The Conservative government of Lord
Salisbury vowed not to be intimidated
and assigned infantry companies and
cavalry troops in support of
hundreds of massed Metropolitan Police who
were armed only with their truncheons.
The
flash point would be Trafalgar Square where the working class East End met the upper-class West End of London. On that Sunday afternoon as many as 30,000 “respectable
citizens” ringed the square in hopes of witnessing the suppression of the march
as if it were a spectator sport.
Ironically, although many of the crowd probably hoped to see violence
unleashed against the demonstrators, the presence of so many witnesses caused
authorities to order that troops carry unloaded
weapons and that the cavalry refrain from drawing their sabers.
There would be no repeat of the blood military attacks on Chartist demonstrators 40 years before.
The
march was well organized and coordinated.

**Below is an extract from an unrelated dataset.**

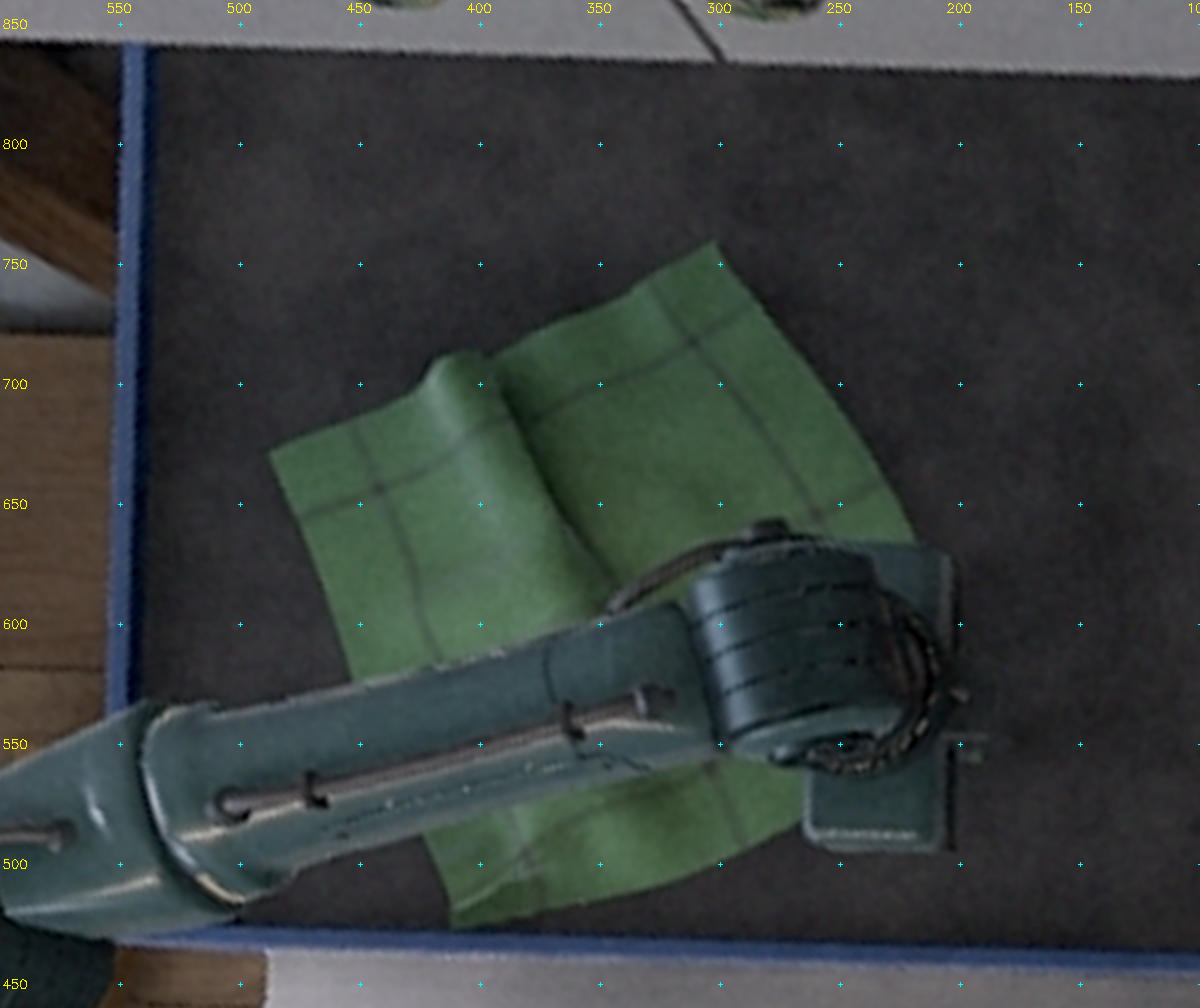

Various feeder marches converged on the Square from different points in
the East End. Columns were led by
Morris, fiery trade unionist and SDF leader John Burns, National Secularist League speaker Annie Besant, Scottish radical Liberal MP Robert Cunninghame-Graham, and the socialist feminist Elizabeth Reynolds. Their
prominence is an indication of how much of the leadership of the movement had
slipped from the hands of the Irish nationalist to the socialists and radical.
But
the majority of the marchers, estimated at around 10,000 in numbers were
Irish. And they were plenty mad. By all accounts many had come armed with clubs, iron bars, gas pipes, and knives. They were met with a force of 2,000 police
and 400 troops. As soon as Annie Besant
attempted to address the crowd, she was restrained by police, who despite her insistence
declined to arrest her. But police did
attack other leaders including Burns and Cunninhame-Graham beating both men
badly before dragging them away.
Police
charged the crowd with truncheon’s swinging.

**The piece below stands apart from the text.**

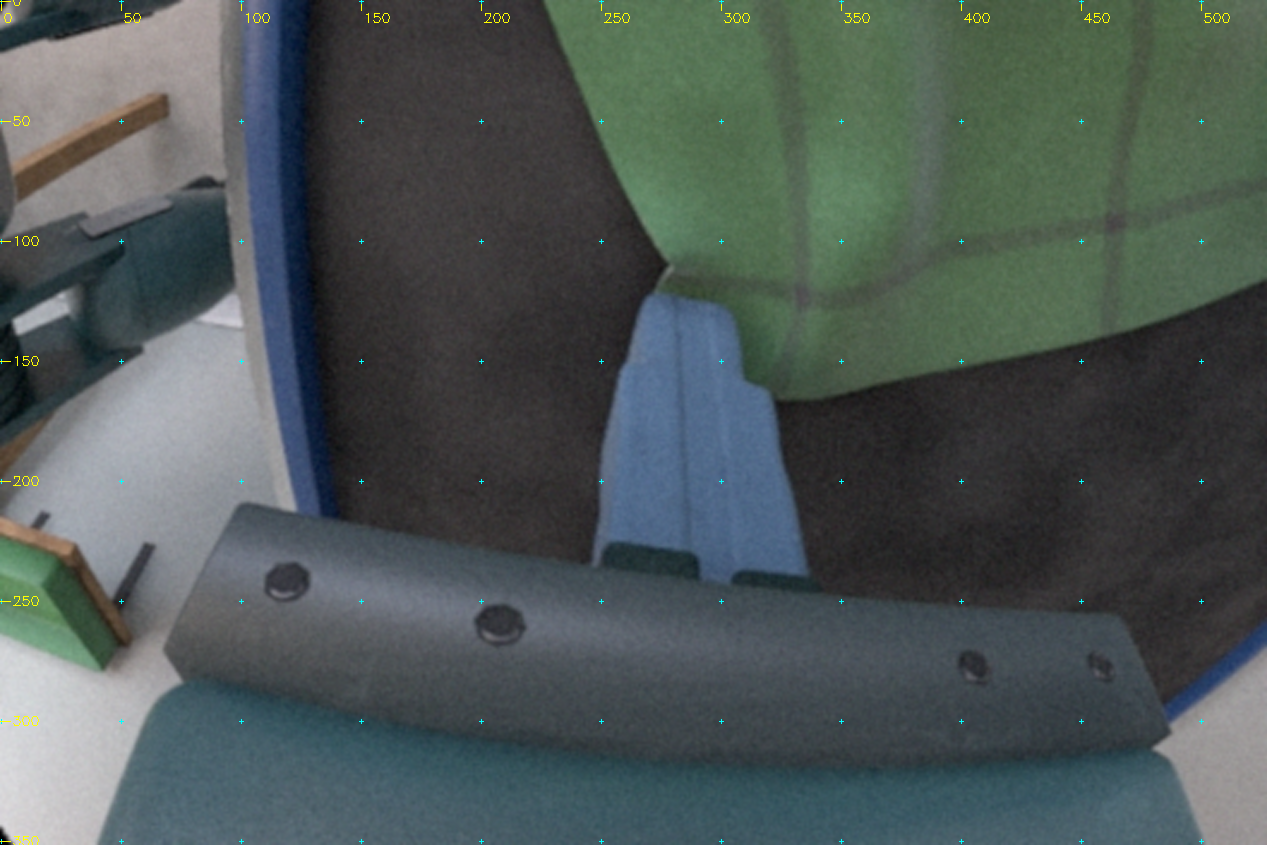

They were met and resisted by many of the armed Irish in a bloody melee
in which dozens on both sides were seriously injured. Perhaps biased press accounts claimed that
the Police suffered greater injuries. Troops surged forward to disperse the
crowd, the cavalry trampling many and some demonstrators were stabbed by bayonets.

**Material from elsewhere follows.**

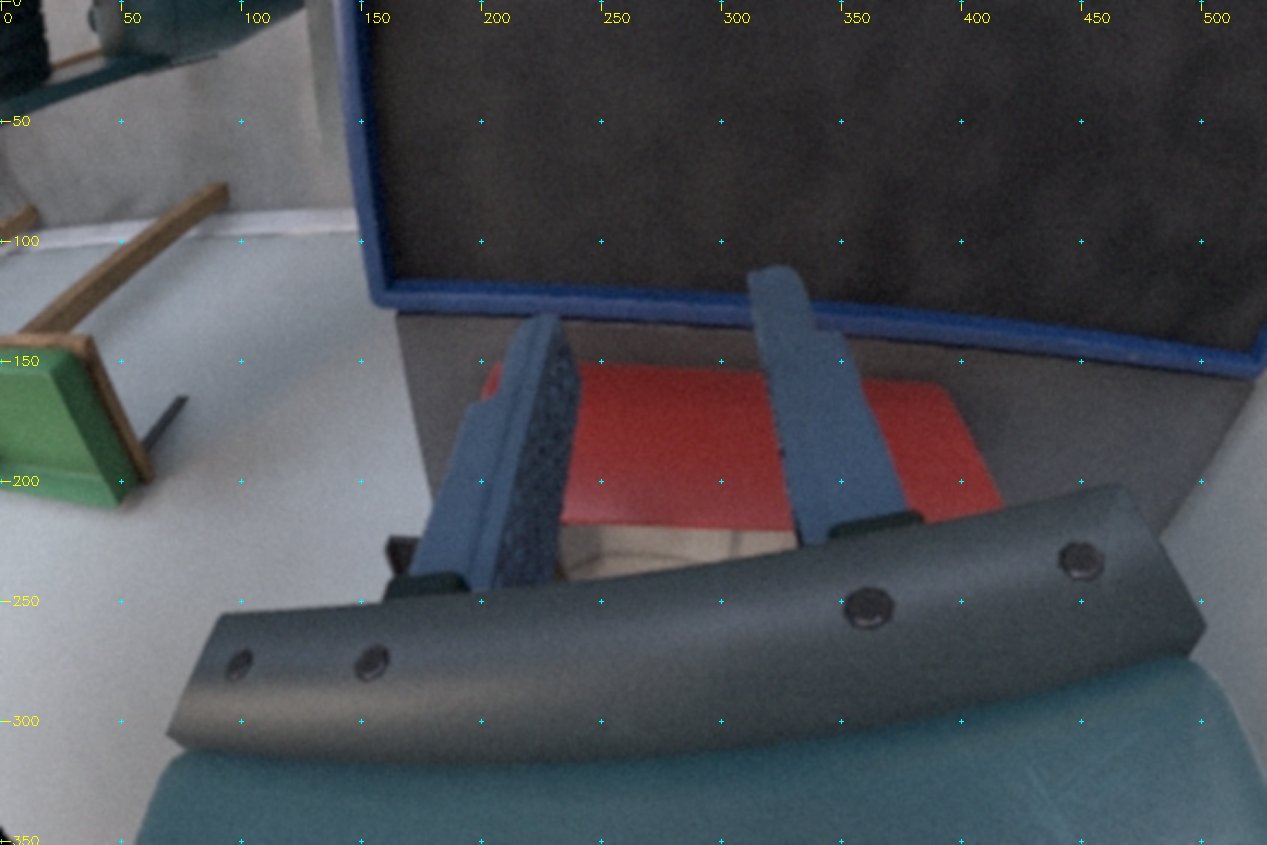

Scores were injured and at least two demonstrators, Alfred Linnell, a young clerk and W. B. Curner died later of their wounds.
Burns
and Cunninhame-Graham and other who were arrested were sentenced to seven weeks
in prison. In Parliament most Liberal MPs
supported the Conservative government’s use of force and its refusal to offer
any concessions to the demonstrators.
William Morris's memorial song in pamphlet form. |
One
week later a second protest meeting was broken up by police. Shortly after Linnell, who had not even been
a participant in the march, but an unlucky spectator run down by a cavalry
horse, died. William Morris composed a
memorial hymn which was published and widely disseminated. Morris spoke at a memorial for Linnell
telling thousands assembled that, “It is our business to begin to organize for
the purpose of seeing that such things shall not happen; to try and make this
earth a beautiful and happy place.”
When
the prisoners were released in February an open meeting lead to a breach
between the radical Liberals, secularists, and reformist socialists and the
more radical Marxists. SDF leader Henry Hyndman violently denounced the Liberal party, and singled
out for criticism even radicals like Cunninghame-Graham for being
insufficiently committed to the working class.
It represented a rejection of “respectable” middle class leadership
leading eventually to a new strategy centering on the Trade Union movement and
the creation of a working class led social
democratic Labour Party.
The
British labor and socialist movements would look back on Bloody Sunday as an
almost mythic event in their self-defined origin stories.